Ah, Kinsey's 10% figure, depending on who you believe, and it's hard to find anything that attempts to be objective when it comes to homosexuality (most sources I could find are either from gay advocacy groups or religious groups), is either completely discredited (because his sample was mostly prisoners and sex offenders) or misquoted (he concluded that 10% of adult white men had some same-sex sexual relations for a period of three years or more, but that only about 4% of men were exclusively gay).
Here's some more comments from a syndicated CanWest article by Sharon Kirkey that I'm typing out by hand from the Montreal
Gazette because it's not available online:
"Canada's first-ever survey on sexual orientation is unreliable and risks being used as ammunition against gays and lesbians, gay rights groups are warning.

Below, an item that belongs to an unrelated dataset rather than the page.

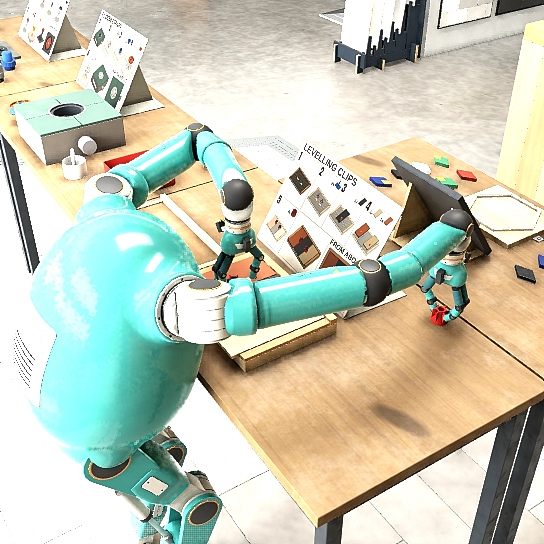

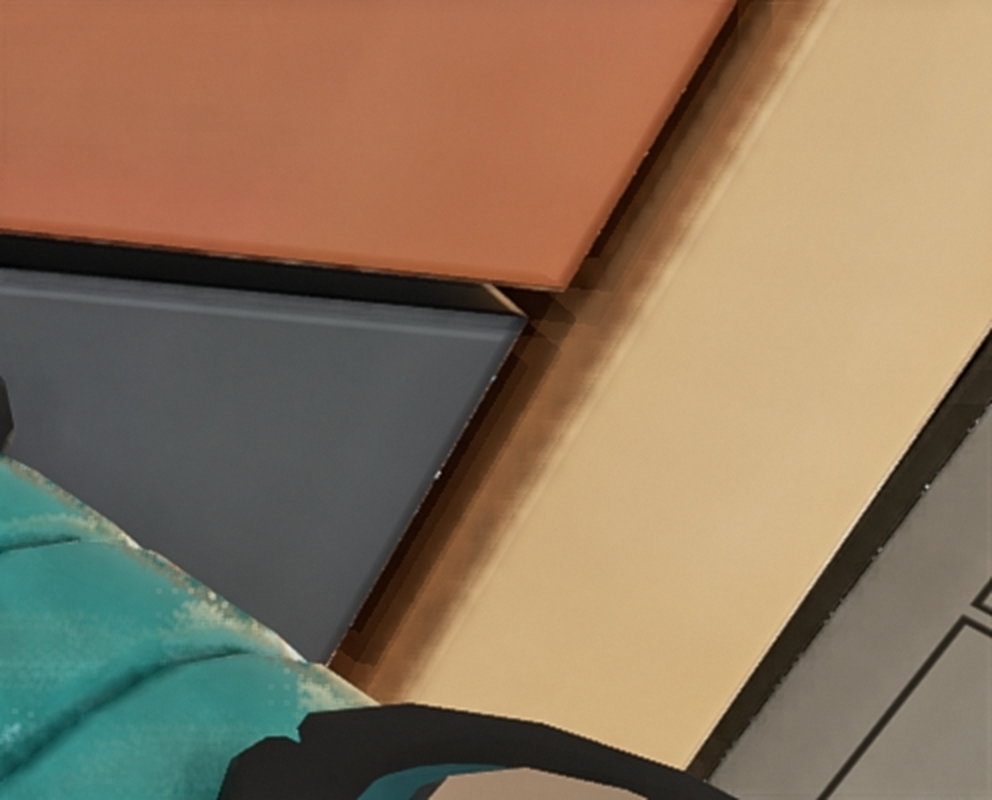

But others say the new data show Canada's gay and lesbian population has been overestimated.
[...]
[Wayne] Harrison [executive director of gay lobby group PFLAG Canada] said he fears the survey question could lead to more discrimination against homosexuals.

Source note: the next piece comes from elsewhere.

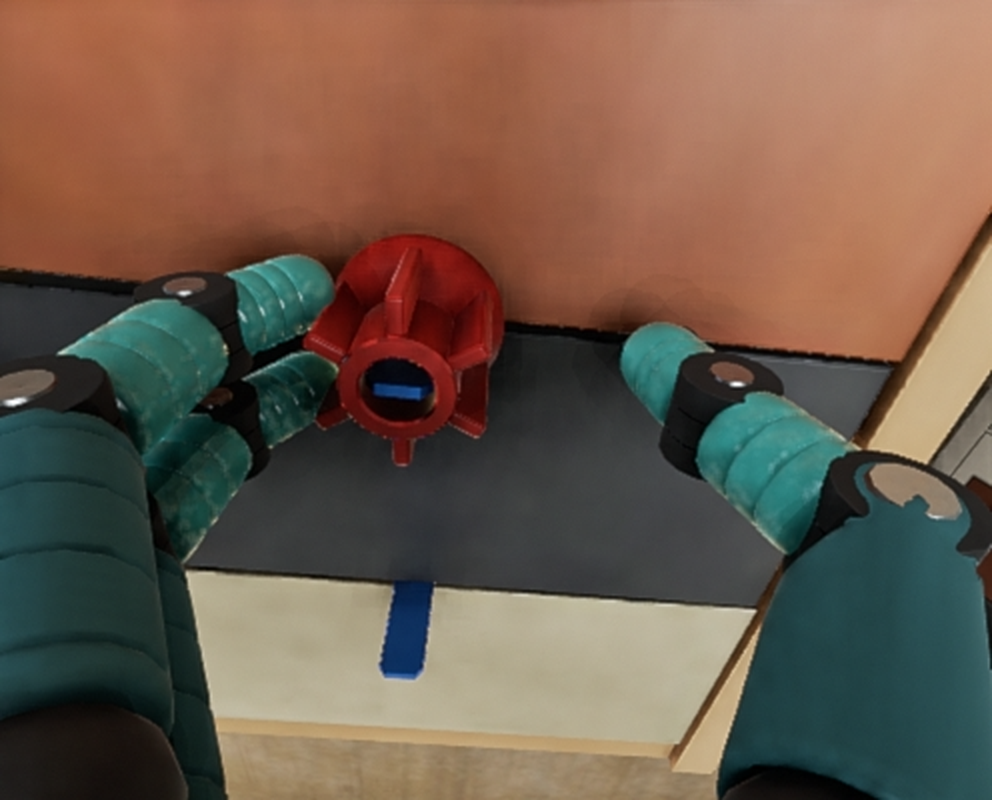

"The idea that homosexuality is a choice that can be cured is a big myth. There are a lot of fundementalist religions who use that information and are lobbying the government today strongly against same-sex marriage on the basis that that myth is a fact."
"If they start to see numbers in the small percentages the may say: 'Well, it was 10 per cent, but nine percent obviously were cured or chose a different lifestyle.'""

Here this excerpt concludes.